TNI Angkatan Laut memiliki peran yang vital dalam menjaga kedaulatan dan keutuhan wilayah Indonesia yang didominasi oleh perairan. Dengan luas lautan mencapai sekitar 70% dari total wilayah negara, keberadaan TNI AL sangat krusial untuk melindungi sumber daya maritim, jalur pelayaran internasional, serta mencegah kejahatan di laut. Mereka mengoperasikan berbagai jenis kapal perang, mulai dari fregat, korvet, hingga kapal selam, yang dilengkapi dengan sistem persenjataan canggih. Selain itu, TNI AL juga memiliki pasukan khusus, seperti Komando Pasukan Katak (Kopaska) dan Korps Marinir, yang siap diterjunkan dalam operasi amfibi dan misi khusus di darat maupun laut.
Salah satu tugas utama TNI AL adalah melaksanakan operasi patroli rutin di seluruh wilayah perairan Indonesia.
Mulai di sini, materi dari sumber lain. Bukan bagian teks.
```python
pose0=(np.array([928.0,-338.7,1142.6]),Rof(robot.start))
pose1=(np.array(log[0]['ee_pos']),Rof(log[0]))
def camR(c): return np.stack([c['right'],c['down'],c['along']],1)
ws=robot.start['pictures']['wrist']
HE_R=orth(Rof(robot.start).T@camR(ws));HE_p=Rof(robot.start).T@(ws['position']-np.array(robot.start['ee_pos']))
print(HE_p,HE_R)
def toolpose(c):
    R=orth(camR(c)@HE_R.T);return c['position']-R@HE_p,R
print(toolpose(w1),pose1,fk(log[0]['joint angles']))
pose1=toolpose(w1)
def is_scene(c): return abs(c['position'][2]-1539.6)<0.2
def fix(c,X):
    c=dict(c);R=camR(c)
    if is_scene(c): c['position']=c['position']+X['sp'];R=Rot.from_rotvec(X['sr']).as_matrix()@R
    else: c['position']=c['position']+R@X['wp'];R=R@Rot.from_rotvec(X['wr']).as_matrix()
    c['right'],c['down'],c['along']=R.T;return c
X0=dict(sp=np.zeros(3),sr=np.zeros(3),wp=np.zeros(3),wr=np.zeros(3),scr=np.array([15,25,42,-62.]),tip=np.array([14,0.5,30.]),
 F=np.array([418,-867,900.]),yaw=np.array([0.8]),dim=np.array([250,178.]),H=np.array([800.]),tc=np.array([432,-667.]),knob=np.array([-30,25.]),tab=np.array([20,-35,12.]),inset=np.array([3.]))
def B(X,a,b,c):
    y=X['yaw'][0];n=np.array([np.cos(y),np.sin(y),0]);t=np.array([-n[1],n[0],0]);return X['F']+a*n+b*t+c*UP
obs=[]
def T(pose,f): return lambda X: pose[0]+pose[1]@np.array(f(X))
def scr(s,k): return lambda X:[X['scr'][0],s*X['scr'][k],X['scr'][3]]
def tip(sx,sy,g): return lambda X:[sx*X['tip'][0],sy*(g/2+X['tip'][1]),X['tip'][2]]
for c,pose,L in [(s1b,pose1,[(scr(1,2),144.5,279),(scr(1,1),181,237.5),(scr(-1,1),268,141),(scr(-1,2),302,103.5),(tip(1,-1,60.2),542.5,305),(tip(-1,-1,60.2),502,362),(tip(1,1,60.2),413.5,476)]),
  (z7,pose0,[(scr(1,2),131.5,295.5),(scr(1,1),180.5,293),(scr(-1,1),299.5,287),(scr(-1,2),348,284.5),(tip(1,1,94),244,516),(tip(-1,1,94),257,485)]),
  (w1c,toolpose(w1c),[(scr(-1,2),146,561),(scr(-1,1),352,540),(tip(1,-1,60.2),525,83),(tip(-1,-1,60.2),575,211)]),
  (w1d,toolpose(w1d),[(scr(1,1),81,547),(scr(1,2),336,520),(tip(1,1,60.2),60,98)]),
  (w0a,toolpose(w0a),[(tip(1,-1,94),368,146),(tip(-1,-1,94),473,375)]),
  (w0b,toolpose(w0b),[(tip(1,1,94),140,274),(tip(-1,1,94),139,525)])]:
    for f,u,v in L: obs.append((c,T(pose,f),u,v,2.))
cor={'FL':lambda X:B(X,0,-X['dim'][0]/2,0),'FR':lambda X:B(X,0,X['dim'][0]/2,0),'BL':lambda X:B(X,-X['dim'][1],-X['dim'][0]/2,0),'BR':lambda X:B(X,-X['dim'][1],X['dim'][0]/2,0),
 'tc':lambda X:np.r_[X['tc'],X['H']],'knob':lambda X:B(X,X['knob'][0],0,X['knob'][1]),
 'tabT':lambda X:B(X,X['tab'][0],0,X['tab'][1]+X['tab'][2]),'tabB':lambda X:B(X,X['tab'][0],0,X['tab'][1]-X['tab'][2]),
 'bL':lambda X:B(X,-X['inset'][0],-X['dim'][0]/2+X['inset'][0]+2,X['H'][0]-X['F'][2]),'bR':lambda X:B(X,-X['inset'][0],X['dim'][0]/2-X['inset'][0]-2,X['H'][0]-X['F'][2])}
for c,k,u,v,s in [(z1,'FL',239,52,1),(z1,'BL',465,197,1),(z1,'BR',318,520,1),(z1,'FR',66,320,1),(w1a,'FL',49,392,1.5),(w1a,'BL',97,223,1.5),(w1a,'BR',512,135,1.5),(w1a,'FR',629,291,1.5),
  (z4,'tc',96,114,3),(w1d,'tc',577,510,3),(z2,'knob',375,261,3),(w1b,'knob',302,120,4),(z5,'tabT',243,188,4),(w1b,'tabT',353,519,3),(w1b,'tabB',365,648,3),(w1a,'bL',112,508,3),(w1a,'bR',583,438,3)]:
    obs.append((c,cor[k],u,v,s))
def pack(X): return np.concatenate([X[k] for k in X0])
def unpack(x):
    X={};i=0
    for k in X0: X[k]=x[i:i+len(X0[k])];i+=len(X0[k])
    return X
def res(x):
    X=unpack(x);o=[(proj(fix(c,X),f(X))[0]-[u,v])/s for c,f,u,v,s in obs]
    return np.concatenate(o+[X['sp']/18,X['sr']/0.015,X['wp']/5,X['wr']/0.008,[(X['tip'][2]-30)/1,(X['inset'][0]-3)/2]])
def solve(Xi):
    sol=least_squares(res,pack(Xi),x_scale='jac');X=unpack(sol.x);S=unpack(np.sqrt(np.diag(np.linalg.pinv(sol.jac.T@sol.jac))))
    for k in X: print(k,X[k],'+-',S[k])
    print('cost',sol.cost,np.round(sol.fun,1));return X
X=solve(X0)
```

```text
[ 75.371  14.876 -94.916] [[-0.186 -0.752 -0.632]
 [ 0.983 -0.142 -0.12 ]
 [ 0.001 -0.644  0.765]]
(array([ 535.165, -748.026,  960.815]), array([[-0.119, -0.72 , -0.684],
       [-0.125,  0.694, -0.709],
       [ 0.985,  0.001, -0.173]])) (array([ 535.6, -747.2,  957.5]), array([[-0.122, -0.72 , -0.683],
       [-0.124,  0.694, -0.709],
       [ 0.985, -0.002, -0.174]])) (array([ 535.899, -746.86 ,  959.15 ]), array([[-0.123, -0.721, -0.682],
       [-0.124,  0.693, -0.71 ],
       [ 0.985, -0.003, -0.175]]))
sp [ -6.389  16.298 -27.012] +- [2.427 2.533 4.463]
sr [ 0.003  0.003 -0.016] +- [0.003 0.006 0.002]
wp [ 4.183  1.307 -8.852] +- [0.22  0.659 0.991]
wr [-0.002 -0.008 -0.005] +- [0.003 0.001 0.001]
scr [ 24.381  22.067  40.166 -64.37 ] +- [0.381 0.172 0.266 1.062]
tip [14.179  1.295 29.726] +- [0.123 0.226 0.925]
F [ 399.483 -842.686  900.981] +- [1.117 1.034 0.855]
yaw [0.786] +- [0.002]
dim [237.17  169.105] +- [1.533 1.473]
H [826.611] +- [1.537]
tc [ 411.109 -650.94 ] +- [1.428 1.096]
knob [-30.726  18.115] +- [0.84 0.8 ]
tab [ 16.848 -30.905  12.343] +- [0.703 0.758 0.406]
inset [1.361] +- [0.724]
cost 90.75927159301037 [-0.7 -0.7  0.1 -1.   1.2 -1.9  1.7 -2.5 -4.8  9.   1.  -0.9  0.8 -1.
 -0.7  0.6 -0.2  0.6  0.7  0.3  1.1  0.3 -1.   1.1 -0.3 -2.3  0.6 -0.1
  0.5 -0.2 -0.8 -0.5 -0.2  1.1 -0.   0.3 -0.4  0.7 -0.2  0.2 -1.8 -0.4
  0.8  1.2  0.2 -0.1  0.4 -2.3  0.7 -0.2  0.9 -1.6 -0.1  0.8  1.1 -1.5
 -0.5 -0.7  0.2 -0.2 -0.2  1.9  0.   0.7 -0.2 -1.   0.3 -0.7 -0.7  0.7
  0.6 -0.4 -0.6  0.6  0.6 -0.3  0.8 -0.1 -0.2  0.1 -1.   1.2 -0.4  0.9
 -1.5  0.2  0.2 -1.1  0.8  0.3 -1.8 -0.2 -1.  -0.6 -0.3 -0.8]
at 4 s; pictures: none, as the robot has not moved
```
Patroli ini bertujuan untuk mencegah dan menindak berbagai bentuk kejahatan maritim, seperti penangkapan ikan ilegal, perompakan, penyelundupan narkoba, dan perdagangan manusia. Keberadaan kapal-kapal perang TNI AL di laut juga berfungsi sebagai efek gentar bagi pihak-pihak yang mencoba mengganggu kedaulatan negara. Misalnya, pada 15 Mei 2025, pukul 14.00 WIB, KRI Sultan Hasanuddin berhasil menangkap kapal ikan asing yang terbukti melakukan penangkapan ikan ilegal di perairan Natuna, menunjukkan kesigapan TNI AL dalam menjalankan tugasnya.
Selain tugas keamanan, TNI AL juga berperan aktif dalam Operasi Militer Selain Perang (OMSP). Mereka sering terlibat dalam misi pencarian dan penyelamatan (SAR) korban bencana di laut, membantu evakuasi saat terjadi bencana alam di wilayah pesisir, serta memberikan bantuan kemanusiaan. Kontribusi TNI AL juga terlihat dalam misi perdamaian dunia di bawah bendera Perserikatan Bangsa-Bangsa (PBB), seperti yang sering dilakukan oleh Satuan Tugas Maritim TNI dalam menjaga stabilitas di wilayah konflik perairan internasional. Ini menunjukkan bahwa peran TNI AL jauh melampaui fungsi tempur, tetapi juga mencakup misi kemanusiaan dan perdamaian global.
Dalam upaya menjaga kesiapan dan efektivitasnya, TNI AL terus melakukan modernisasi Alat Utama Sistem Senjata (Alutsista) mereka. Pembelian kapal selam baru, modernisasi kapal perang yang ada, serta pengembangan sistem radar dan sonar yang lebih canggih adalah bagian dari strategi ini. Program latihan rutin, baik secara mandiri maupun bersama angkatan laut negara lain, juga terus ditingkatkan untuk mengasah kemampuan prajurit. Dengan demikian, TNI AL akan selalu siap mengarungi Nusantara, menjaga setiap jengkal perairan Indonesia demi kedaulatan dan kemakmuran bangsa.